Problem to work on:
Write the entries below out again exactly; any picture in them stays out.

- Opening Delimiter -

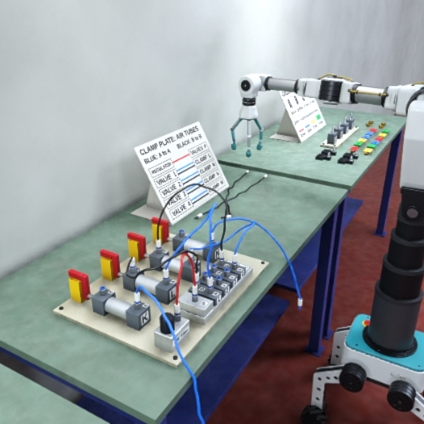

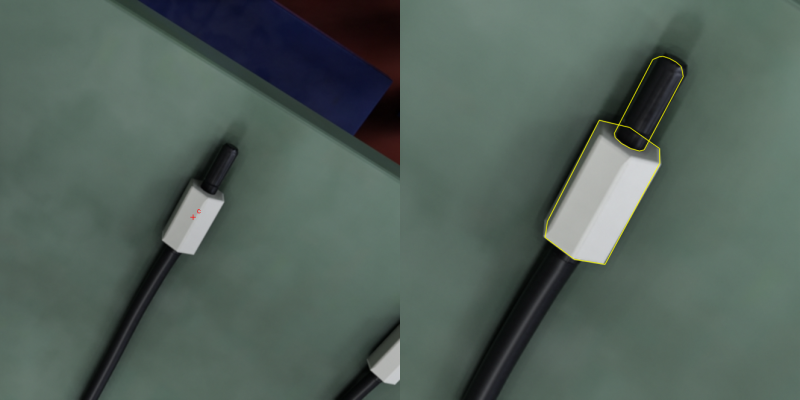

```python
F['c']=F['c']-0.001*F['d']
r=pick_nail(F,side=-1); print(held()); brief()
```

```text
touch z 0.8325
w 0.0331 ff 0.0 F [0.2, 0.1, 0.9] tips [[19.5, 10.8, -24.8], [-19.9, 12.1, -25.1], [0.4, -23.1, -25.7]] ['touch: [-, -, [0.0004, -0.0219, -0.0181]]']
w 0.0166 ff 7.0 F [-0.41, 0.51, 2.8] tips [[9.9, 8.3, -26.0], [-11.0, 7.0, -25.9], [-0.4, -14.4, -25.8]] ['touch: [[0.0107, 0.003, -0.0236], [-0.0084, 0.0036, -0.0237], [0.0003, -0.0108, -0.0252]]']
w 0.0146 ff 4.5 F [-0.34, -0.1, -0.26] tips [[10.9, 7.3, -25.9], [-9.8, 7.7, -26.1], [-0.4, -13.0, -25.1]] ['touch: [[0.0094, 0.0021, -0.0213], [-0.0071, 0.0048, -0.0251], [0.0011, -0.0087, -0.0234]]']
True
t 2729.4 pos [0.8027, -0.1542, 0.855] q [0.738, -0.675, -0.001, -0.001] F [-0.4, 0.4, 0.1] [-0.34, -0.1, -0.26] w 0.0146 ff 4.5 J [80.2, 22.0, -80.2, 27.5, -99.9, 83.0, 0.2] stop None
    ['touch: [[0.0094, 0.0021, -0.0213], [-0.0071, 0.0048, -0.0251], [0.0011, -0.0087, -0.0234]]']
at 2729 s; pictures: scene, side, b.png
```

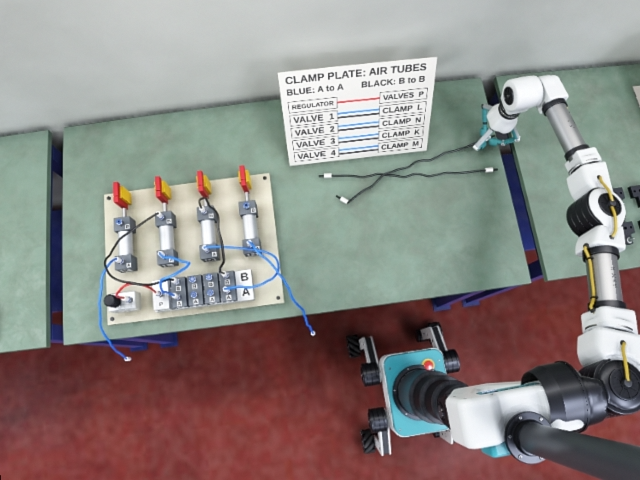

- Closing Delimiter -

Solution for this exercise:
```python
F['c']=F['c']-0.001*F['d']
r=pick_nail(F,side=-1); print(held()); brief()
```

```text
touch z 0.8325
w 0.0331 ff 0.0 F [0.2, 0.1, 0.9] tips [[19.5, 10.8, -24.8], [-19.9, 12.1, -25.1], [0.4, -23.1, -25.7]] ['touch: [-, -, [0.0004, -0.0219, -0.0181]]']
w 0.0166 ff 7.0 F [-0.41, 0.51, 2.8] tips [[9.9, 8.3, -26.0], [-11.0, 7.0, -25.9], [-0.4, -14.4, -25.8]] ['touch: [[0.0107, 0.003, -0.0236], [-0.0084, 0.0036, -0.0237], [0.0003, -0.0108, -0.0252]]']
w 0.0146 ff 4.5 F [-0.34, -0.1, -0.26] tips [[10.9, 7.3, -25.9], [-9.8, 7.7, -26.1], [-0.4, -13.0, -25.1]] ['touch: [[0.0094, 0.0021, -0.0213], [-0.0071, 0.0048, -0.0251], [0.0011, -0.0087, -0.0234]]']
True
t 2729.4 pos [0.8027, -0.1542, 0.855] q [0.738, -0.675, -0.001, -0.001] F [-0.4, 0.4, 0.1] [-0.34, -0.1, -0.26] w 0.0146 ff 4.5 J [80.2, 22.0, -80.2, 27.5, -99.9, 83.0, 0.2] stop None
    ['touch: [[0.0094, 0.0021, -0.0213], [-0.0071, 0.0048, -0.0251], [0.0011, -0.0087, -0.0234]]']
at 2729 s; pictures: scene, side, b.png
```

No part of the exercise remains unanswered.